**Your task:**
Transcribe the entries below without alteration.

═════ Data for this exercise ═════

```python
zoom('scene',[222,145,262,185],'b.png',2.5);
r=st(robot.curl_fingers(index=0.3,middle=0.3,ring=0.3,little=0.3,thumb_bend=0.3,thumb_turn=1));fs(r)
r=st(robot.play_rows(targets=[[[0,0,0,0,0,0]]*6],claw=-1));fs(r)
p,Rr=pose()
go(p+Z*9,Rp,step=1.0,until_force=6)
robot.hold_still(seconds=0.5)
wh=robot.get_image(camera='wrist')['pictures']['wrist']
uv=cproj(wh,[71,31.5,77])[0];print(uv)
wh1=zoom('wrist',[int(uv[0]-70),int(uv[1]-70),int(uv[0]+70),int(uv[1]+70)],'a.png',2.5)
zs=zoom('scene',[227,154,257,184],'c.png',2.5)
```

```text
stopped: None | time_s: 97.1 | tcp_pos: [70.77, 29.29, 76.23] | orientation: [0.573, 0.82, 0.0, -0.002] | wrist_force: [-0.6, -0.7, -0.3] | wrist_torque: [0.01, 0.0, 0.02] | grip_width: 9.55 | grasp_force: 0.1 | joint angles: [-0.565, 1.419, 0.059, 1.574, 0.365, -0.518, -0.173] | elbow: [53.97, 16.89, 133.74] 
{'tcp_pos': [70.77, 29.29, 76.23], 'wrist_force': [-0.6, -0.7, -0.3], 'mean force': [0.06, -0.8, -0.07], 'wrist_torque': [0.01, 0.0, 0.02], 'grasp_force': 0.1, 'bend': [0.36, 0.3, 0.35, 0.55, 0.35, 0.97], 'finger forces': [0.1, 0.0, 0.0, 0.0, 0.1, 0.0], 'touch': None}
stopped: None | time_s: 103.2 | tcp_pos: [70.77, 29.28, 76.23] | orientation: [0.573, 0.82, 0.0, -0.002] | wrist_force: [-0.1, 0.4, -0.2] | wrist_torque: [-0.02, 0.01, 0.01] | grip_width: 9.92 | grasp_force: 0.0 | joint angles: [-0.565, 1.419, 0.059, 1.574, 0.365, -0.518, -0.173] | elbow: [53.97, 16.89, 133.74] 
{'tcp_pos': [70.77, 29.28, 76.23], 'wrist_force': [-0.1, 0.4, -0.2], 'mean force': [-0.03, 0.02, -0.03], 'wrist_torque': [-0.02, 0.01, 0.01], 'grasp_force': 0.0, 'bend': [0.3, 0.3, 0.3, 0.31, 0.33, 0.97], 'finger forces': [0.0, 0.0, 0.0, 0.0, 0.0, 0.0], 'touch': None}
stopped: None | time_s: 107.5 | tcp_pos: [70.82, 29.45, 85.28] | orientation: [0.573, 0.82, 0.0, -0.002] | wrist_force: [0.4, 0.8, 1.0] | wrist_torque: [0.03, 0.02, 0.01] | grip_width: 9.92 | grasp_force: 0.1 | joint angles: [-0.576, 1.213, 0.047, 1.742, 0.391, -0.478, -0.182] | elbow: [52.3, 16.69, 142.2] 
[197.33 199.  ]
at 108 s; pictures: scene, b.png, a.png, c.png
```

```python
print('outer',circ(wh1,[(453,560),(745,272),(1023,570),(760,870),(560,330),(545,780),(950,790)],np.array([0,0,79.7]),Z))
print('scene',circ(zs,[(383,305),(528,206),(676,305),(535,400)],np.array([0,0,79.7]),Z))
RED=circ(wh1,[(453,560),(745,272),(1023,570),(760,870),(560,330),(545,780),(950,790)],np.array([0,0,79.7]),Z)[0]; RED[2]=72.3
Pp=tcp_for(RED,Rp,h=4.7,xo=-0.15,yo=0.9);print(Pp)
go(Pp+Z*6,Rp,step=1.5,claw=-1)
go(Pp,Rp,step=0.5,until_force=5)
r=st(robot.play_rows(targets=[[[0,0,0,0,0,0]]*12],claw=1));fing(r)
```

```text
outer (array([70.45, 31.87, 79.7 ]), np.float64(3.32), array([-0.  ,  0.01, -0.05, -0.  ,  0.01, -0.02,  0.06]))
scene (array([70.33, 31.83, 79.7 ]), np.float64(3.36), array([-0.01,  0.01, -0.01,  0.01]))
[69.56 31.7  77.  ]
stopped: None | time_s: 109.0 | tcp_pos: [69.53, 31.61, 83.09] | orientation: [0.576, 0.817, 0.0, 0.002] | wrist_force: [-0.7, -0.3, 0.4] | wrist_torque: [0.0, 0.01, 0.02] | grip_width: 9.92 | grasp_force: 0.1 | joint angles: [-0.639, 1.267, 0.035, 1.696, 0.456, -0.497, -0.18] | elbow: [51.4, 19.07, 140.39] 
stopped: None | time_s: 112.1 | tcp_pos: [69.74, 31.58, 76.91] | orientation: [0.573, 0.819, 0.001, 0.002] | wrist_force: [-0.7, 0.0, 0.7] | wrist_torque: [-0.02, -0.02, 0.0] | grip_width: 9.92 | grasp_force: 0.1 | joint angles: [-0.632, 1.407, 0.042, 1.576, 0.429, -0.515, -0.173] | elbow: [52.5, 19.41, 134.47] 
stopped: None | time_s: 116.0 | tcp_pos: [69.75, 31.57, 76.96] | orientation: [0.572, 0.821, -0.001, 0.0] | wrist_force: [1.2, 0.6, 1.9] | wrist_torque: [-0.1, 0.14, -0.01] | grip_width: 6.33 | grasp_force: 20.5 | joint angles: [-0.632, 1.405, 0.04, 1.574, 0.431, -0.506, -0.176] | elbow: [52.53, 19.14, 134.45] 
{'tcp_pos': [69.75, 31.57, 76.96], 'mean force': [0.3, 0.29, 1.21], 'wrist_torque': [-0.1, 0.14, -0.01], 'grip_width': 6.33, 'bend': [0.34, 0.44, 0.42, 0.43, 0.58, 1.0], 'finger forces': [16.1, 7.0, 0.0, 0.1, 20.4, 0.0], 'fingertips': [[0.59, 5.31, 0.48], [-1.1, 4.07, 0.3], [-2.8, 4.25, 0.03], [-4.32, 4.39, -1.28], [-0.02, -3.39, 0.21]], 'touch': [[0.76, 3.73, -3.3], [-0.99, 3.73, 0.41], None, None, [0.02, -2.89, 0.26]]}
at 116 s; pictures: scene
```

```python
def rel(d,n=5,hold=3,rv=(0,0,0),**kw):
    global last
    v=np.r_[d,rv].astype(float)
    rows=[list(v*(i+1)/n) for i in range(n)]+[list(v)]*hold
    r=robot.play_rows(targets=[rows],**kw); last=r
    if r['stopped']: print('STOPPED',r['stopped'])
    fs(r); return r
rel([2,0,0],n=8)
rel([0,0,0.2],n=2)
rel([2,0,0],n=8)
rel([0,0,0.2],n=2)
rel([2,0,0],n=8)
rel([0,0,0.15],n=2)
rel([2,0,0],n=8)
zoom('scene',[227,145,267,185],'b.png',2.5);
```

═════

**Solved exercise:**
```python
zoom('scene',[222,145,262,185],'b.png',2.5);
r=st(robot.curl_fingers(index=0.3,middle=0.3,ring=0.3,little=0.3,thumb_bend=0.3,thumb_turn=1));fs(r)
r=st(robot.play_rows(targets=[[[0,0,0,0,0,0]]*6],claw=-1));fs(r)
p,Rr=pose()
go(p+Z*9,Rp,step=1.0,until_force=6)
robot.hold_still(seconds=0.5)
wh=robot.get_image(camera='wrist')['pictures']['wrist']
uv=cproj(wh,[71,31.5,77])[0];print(uv)
wh1=zoom('wrist',[int(uv[0]-70),int(uv[1]-70),int(uv[0]+70),int(uv[1]+70)],'a.png',2.5)
zs=zoom('scene',[227,154,257,184],'c.png',2.5)
```

```text
stopped: None | time_s: 97.1 | tcp_pos: [70.77, 29.29, 76.23] | orientation: [0.573, 0.82, 0.0, -0.002] | wrist_force: [-0.6, -0.7, -0.3] | wrist_torque: [0.01, 0.0, 0.02] | grip_width: 9.55 | grasp_force: 0.1 | joint angles: [-0.565, 1.419, 0.059, 1.574, 0.365, -0.518, -0.173] | elbow: [53.97, 16.89, 133.74] 
{'tcp_pos': [70.77, 29.29, 76.23], 'wrist_force': [-0.6, -0.7, -0.3], 'mean force': [0.06, -0.8, -0.07], 'wrist_torque': [0.01, 0.0, 0.02], 'grasp_force': 0.1, 'bend': [0.36, 0.3, 0.35, 0.55, 0.35, 0.97], 'finger forces': [0.1, 0.0, 0.0, 0.0, 0.1, 0.0], 'touch': None}
stopped: None | time_s: 103.2 | tcp_pos: [70.77, 29.28, 76.23] | orientation: [0.573, 0.82, 0.0, -0.002] | wrist_force: [-0.1, 0.4, -0.2] | wrist_torque: [-0.02, 0.01, 0.01] | grip_width: 9.92 | grasp_force: 0.0 | joint angles: [-0.565, 1.419, 0.059, 1.574, 0.365, -0.518, -0.173] | elbow: [53.97, 16.89, 133.74] 
{'tcp_pos': [70.77, 29.28, 76.23], 'wrist_force': [-0.1, 0.4, -0.2], 'mean force': [-0.03, 0.02, -0.03], 'wrist_torque': [-0.02, 0.01, 0.01], 'grasp_force': 0.0, 'bend': [0.3, 0.3, 0.3, 0.31, 0.33, 0.97], 'finger forces': [0.0, 0.0, 0.0, 0.0, 0.0, 0.0], 'touch': None}
stopped: None | time_s: 107.5 | tcp_pos: [70.82, 29.45, 85.28] | orientation: [0.573, 0.82, 0.0, -0.002] | wrist_force: [0.4, 0.8, 1.0] | wrist_torque: [0.03, 0.02, 0.01] | grip_width: 9.92 | grasp_force: 0.1 | joint angles: [-0.576, 1.213, 0.047, 1.742, 0.391, -0.478, -0.182] | elbow: [52.3, 16.69, 142.2] 
[197.33 199.  ]
at 108 s; pictures: scene, b.png, a.png, c.png
```

```python
print('outer',circ(wh1,[(453,560),(745,272),(1023,570),(760,870),(560,330),(545,780),(950,790)],np.array([0,0,79.7]),Z))
print('scene',circ(zs,[(383,305),(528,206),(676,305),(535,400)],np.array([0,0,79.7]),Z))
RED=circ(wh1,[(453,560),(745,272),(1023,570),(760,870),(560,330),(545,780),(950,790)],np.array([0,0,79.7]),Z)[0]; RED[2]=72.3
Pp=tcp_for(RED,Rp,h=4.7,xo=-0.15,yo=0.9);print(Pp)
go(Pp+Z*6,Rp,step=1.5,claw=-1)
go(Pp,Rp,step=0.5,until_force=5)
r=st(robot.play_rows(targets=[[[0,0,0,0,0,0]]*12],claw=1));fing(r)
```

```text
outer (array([70.45, 31.87, 79.7 ]), np.float64(3.32), array([-0.  ,  0.01, -0.05, -0.  ,  0.01, -0.02,  0.06]))
scene (array([70.33, 31.83, 79.7 ]), np.float64(3.36), array([-0.01,  0.01, -0.01,  0.01]))
[69.56 31.7  77.  ]
stopped: None | time_s: 109.0 | tcp_pos: [69.53, 31.61, 83.09] | orientation: [0.576, 0.817, 0.0, 0.002] | wrist_force: [-0.7, -0.3, 0.4] | wrist_torque: [0.0, 0.01, 0.02] | grip_width: 9.92 | grasp_force: 0.1 | joint angles: [-0.639, 1.267, 0.035, 1.696, 0.456, -0.497, -0.18] | elbow: [51.4, 19.07, 140.39] 
stopped: None | time_s: 112.1 | tcp_pos: [69.74, 31.58, 76.91] | orientation: [0.573, 0.819, 0.001, 0.002] | wrist_force: [-0.7, 0.0, 0.7] | wrist_torque: [-0.02, -0.02, 0.0] | grip_width: 9.92 | grasp_force: 0.1 | joint angles: [-0.632, 1.407, 0.042, 1.576, 0.429, -0.515, -0.173] | elbow: [52.5, 19.41, 134.47] 
stopped: None | time_s: 116.0 | tcp_pos: [69.75, 31.57, 76.96] | orientation: [0.572, 0.821, -0.001, 0.0] | wrist_force: [1.2, 0.6, 1.9] | wrist_torque: [-0.1, 0.14, -0.01] | grip_width: 6.33 | grasp_force: 20.5 | joint angles: [-0.632, 1.405, 0.04, 1.574, 0.431, -0.506, -0.176] | elbow: [52.53, 19.14, 134.45] 
{'tcp_pos': [69.75, 31.57, 76.96], 'mean force': [0.3, 0.29, 1.21], 'wrist_torque': [-0.1, 0.14, -0.01], 'grip_width': 6.33, 'bend': [0.34, 0.44, 0.42, 0.43, 0.58, 1.0], 'finger forces': [16.1, 7.0, 0.0, 0.1, 20.4, 0.0], 'fingertips': [[0.59, 5.31, 0.48], [-1.1, 4.07, 0.3], [-2.8, 4.25, 0.03], [-4.32, 4.39, -1.28], [-0.02, -3.39, 0.21]], 'touch': [[0.76, 3.73, -3.3], [-0.99, 3.73, 0.41], None, None, [0.02, -2.89, 0.26]]}
at 116 s; pictures: scene
```

```python
def rel(d,n=5,hold=3,rv=(0,0,0),**kw):
    global last
    v=np.r_[d,rv].astype(float)
    rows=[list(v*(i+1)/n) for i in range(n)]+[list(v)]*hold
    r=robot.play_rows(targets=[rows],**kw); last=r
    if r['stopped']: print('STOPPED',r['stopped'])
    fs(r); return r
rel([2,0,0],n=8)
rel([0,0,0.2],n=2)
rel([2,0,0],n=8)
rel([0,0,0.2],n=2)
rel([2,0,0],n=8)
rel([0,0,0.15],n=2)
rel([2,0,0],n=8)
zoom('scene',[227,145,267,185],'b.png',2.5);
```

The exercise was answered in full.